Les postures varient donc en fonction des mosquées, des imams et des courants. Une communauté davantage réunie par le rite que par les idées. « On peut utiliser la notion de communauté pour ne pas rabaisser la notion d’oumma [communauté de tous les musulmans]. Pour autant, cette notion revêt plusieurs facettes », nuance Mohamed.

Un point de vue que rejoint Omero Marongiu-Perria, spécialiste de l'islam en France,
membre du laboratoire CISMOC de l'université de Louvain, en Belgique. « Je parle de communautés au pluriel. La structuration de l’islam en France est d’abord ethnique. Ainsi, les mosquées recensées sur le territoire se répartissent en fonction du pays d’origine des primo-arrivants. »

Une organisation ethnique

Définir une mosquée comme étant algérienne, marocaine ou turque est tacitement admis par les fidèles. Si la tendance évolue avec le temps, il n’est pas rare que les fidèles se rendent dans un lieu de culte en fonction de ses accointances culturelles avec le responsable de la mosquée mais aussi de l’imam. On sait, par exemple, qu’une frange de ces religieux est directement envoyée par les ministères des Affaires religieuses des pays d’émigration.

« Les imams turcs seraient entre 100 et 200, une centaine pour l’Algérie et plusieurs dizaines pour le Maroc », selon Marongiu-Pierra. Comparés aux 2 500 mosquées et salles de prières de France, la proportion est plutôt basse. Mais encore trop élevée pour certains fidèles français. Surtout, les imams venus de l’étranger marquent une ligne de fracture dans la « communauté des musulmans de France. »

Une situation que déplore Yassin Lamaoui, conseiller municipal libéral à Sainte-Geneviève-des-Bois (Essonne) et ancien responsable de l’association des musulmans de sa commune. « L’islam de France est entre les mains de personnes qui ne maîtrisent pas toujours le contexte socio-culturel français », tonne-t-il. Plus dérangeant encore, l’élu dénonce « la tutelle consulaire sur le culte musulman.»  Pour lui, il s’agit avant tout d’une question d’engagement des Français musulmans.

Hanane Karimi, doctorante en sociologie et initiatrice du mouvement féministe « Les femmes dans la mosquée », dénonce « les procédures patriarcales mais aussi l’impossibilité pour les jeunes de se reconnaître dans la gestion des anciens ». Structurer une communauté suppose de s’engager en faveur de l’organisation du culte. « Si les citoyens musulmans ne s’engagent pas pour gérer leur culte, rien ne se passera. Gérer une mosquée, c’est une forme d’engagement à part entière, tout comme se faire élire dans une association de parents d’élèves ! », martèle Yassin Lamaoui.

Rupture générationnelle

Autre pierre d’achoppement, la question générationnelle. Ces dernières années, différents conflits locaux ont éclaté entre anciens et jeunes musulmans. La raison ? La volonté des plus jeunes de s’approprier la gestion du culte et d’en finir avec le paternalisme de certains élus locaux. A Saint-Gratien (Val d’Oise), une lutte s’est engagée en 2011 entre l’association des musulmans de la ville, créée dans les années 1980, et celle fondée par une poignée de jeunes musulmans de la ville. Ces derniers reprochent à leurs aînés de « se faire manipuler par la mairie au sujet de l’ouverture d’une salle de prières… », confie l’un des protagonistes.
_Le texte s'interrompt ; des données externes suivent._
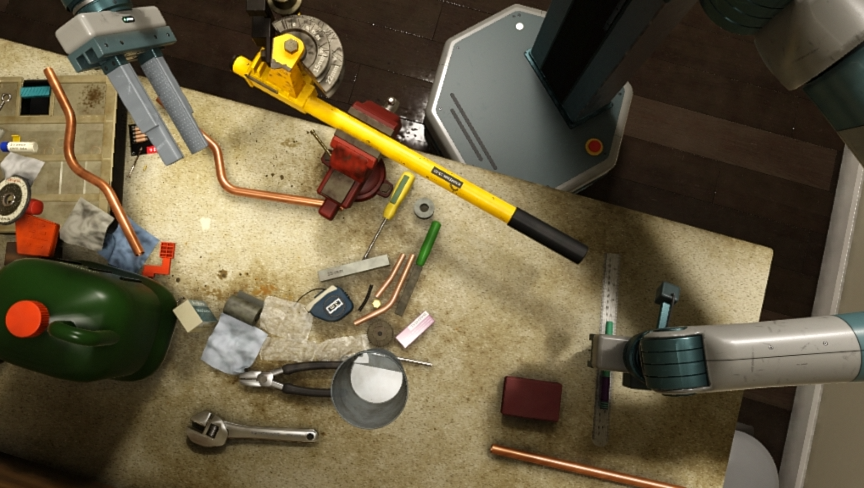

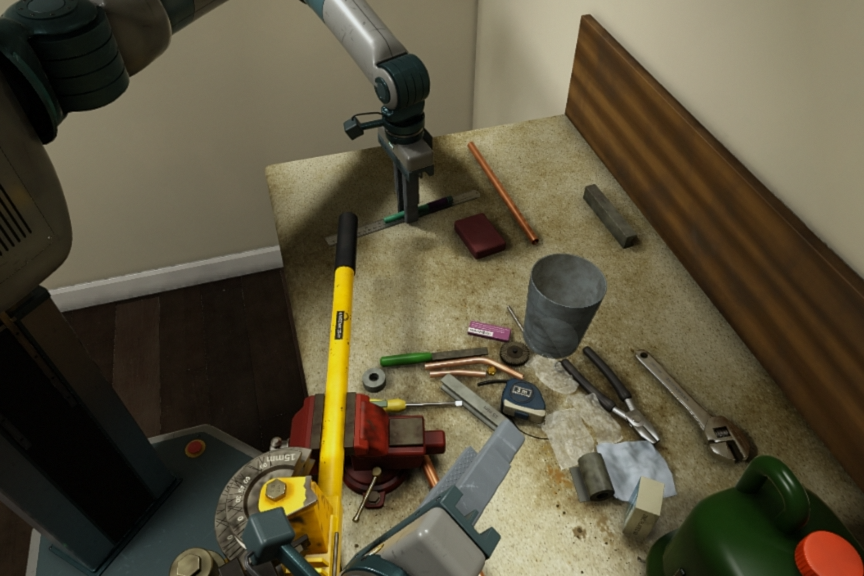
Si, depuis, la situation s’est apaisée, la rupture générationnelle est un fait avéré dans la communauté. « Les anciens n’ont pas su passer le relais aux jeunes Français. L’islam de France est toujours aux mains des primo-migrants », remarque Marongiu-Perria.
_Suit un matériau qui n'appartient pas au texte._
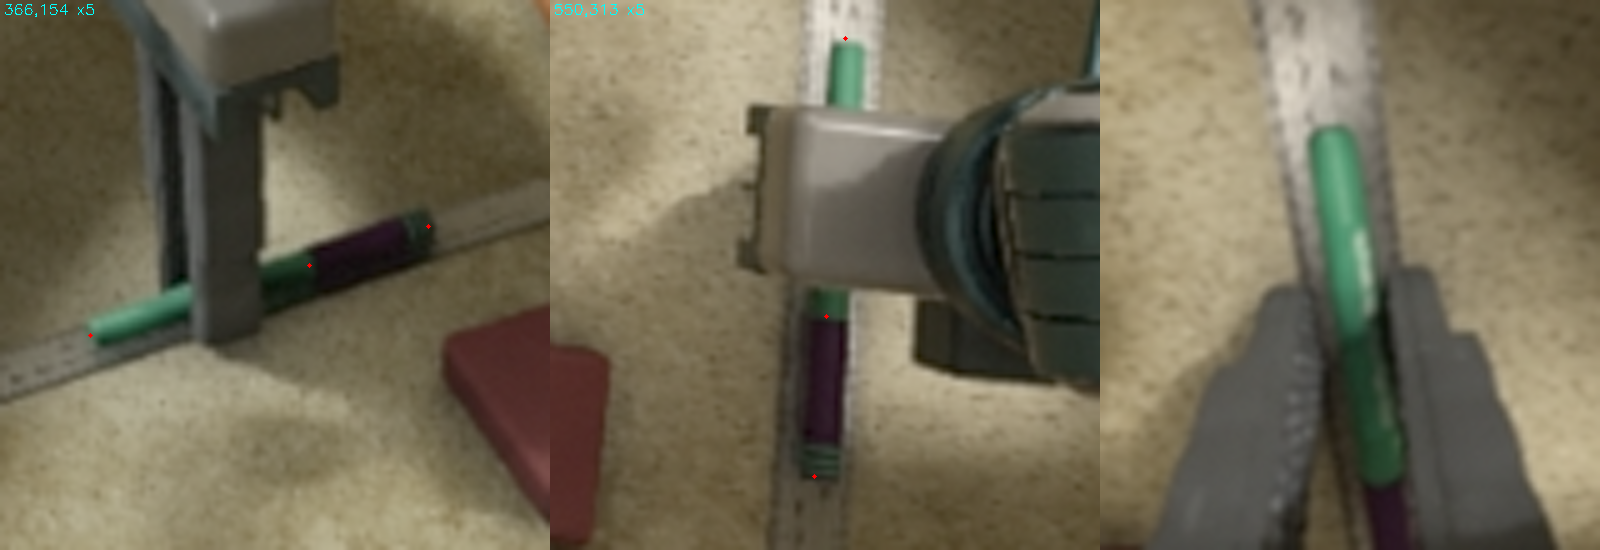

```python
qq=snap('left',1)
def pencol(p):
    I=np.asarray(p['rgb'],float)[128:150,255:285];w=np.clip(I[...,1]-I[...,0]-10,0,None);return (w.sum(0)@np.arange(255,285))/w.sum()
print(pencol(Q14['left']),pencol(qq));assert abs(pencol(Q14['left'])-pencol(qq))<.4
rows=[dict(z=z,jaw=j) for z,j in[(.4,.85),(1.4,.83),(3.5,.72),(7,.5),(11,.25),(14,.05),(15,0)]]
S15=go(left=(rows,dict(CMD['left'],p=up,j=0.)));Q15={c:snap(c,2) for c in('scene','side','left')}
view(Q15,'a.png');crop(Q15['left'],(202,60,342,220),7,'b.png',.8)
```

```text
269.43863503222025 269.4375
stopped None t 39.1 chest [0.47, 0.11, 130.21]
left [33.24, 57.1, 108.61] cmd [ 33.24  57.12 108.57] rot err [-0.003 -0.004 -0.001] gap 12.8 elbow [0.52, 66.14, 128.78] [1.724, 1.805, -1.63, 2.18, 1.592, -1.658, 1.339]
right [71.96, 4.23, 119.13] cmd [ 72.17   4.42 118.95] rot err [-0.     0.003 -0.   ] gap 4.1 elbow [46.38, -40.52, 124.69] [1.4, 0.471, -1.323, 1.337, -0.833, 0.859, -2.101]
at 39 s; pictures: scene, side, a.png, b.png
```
Une situation qui évolue un peu au forceps mais qui semble être un passage obligé. Pour le sociologue, « il est urgent que les Français musulmans développent un regard français sur l’islam ». Et de pointer la déculturation en marche dans certains groupes comme le Tabligh. « Au lieu d’une acculturation à la culture française, il y a une tendance à l’arabisation, visible au niveau vestimentaire ou même dans le choix des noms de mosquées… ».